Perché è difficile lasciarsi andare, abbandonare il comodo e caldo rifugio dell’amicizia e provare ad avere qualcosa in più, qualcosa di così disperatamente desiderato da lasciarti senza fiato, da non dormirci la notte, da non farti vedere niente’altro e nessun altro. Perché c’è solo lui, ma come fai a dirlo ad alta voce? Come fai a rischiare tutto?

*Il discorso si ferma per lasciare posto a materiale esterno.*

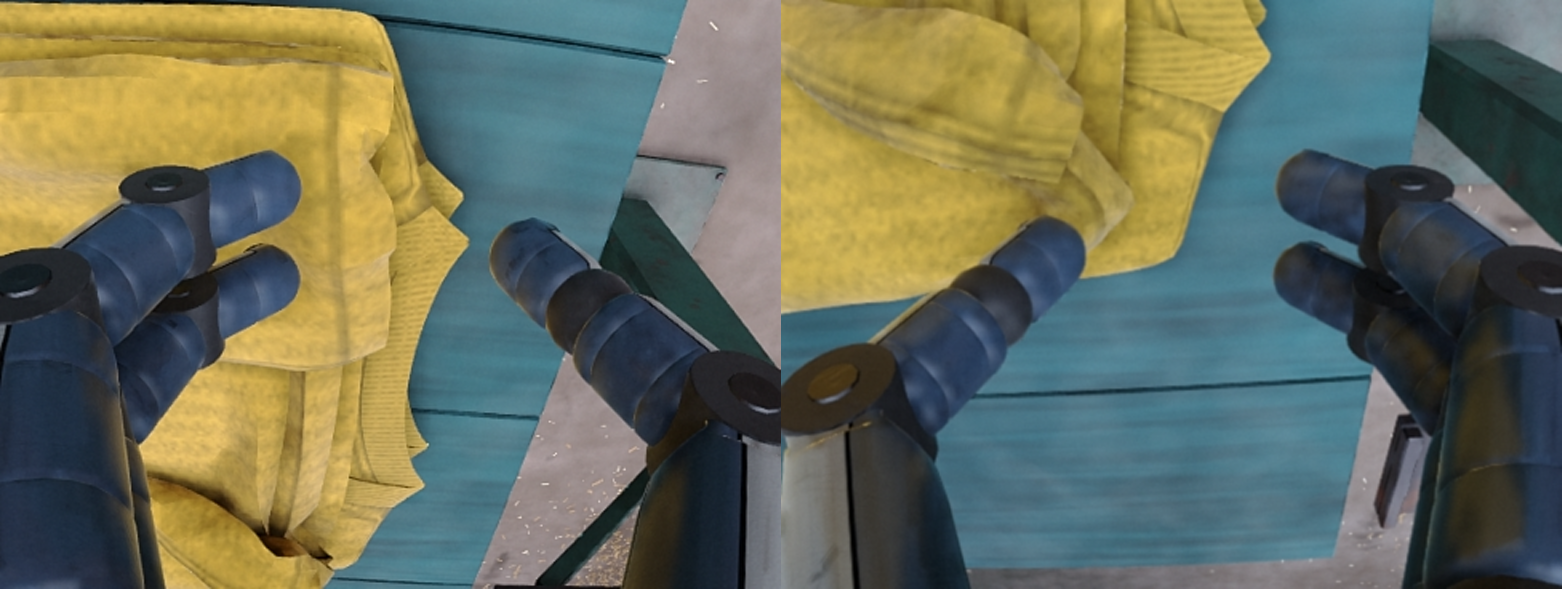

Basta poco. Allunga la mano e prendi la sua. E saltate insieme, verso l’ignoto, incuranti dei dubbi e delle paure, dei pregiudizi e dei commenti. Gli altri ci saranno sempre, vi giudicheranno e ci sarà chi vi condannerà. Ma non ne vale forse la pena? Rischiare ed osare, prendervi ciò che volete e lasciar perdere il resto.
Abbassare le maschere, dichiarare la resa e vincere tutto.

“Dylan?” La voce di Alex lo riscosse dalla leggera sonnolenza in cui stava cadendo.

“Dimmi” mugugnò.

“Noi saremo amici per sempre, vero?” Chiese Alex, un po’ insicuro.
Dylan si voltò verso di lui, sorpreso da quella domanda. Per un attimo temette che l’amico avesse intuito qualcosa dei suoi sentimenti.

“Certo” rispose sorridendo, cercando di rassicurarlo e di rassicurare se stesso.

“Qualunque cosa accada?” Chiese ancora.

Dylan guardò verso il cielo, prendendosi una manciata di secondi prima tornare a guardare il viso dell’amico e di rispondere:

“Qualunque cosa accada.”

Alex si sporse verso l’amico, terrorizzato e stupito da se stesso, e gli pose un bacio delicato sull’angolo della bocca. Si allontanò, in modo da dare all’altro la possibilità di metabolizzare il suo gesto.
Dylan sgranò gli occhi, incredulo. Fissò lo sguardo sul volto di Alex, che arrossì mordendosi il labbro inferiore.

Per un attimo, Dylan lo invidiò.

Invidiò quel poco di coraggio che l’amico era riuscito a racimolare.

Invidiò il passo in avanti che Alex era riuscito a compiere.

Per un attimo.

Poi gli si avvicinò fino a posare la sua bocca su quella dell’altro, tenendo gli occhi aperti, per studiare la benché minima reazione di Alex.
Non ve ne furono. Non negative, almeno. Alex sospirò sulle sue labbra chiudendo gli occhi. Lo abbracciò lasciandosi cadere all’indietro e trascinandolo sopra di sé.

Le stelle furono le uniche spettatrici di quei primi timidi baci, così sospirati e stupidamente rimandati.

Quella sera vide la fine di un’amicizia e l’inizio di un amore, perché, davvero, bastava poco.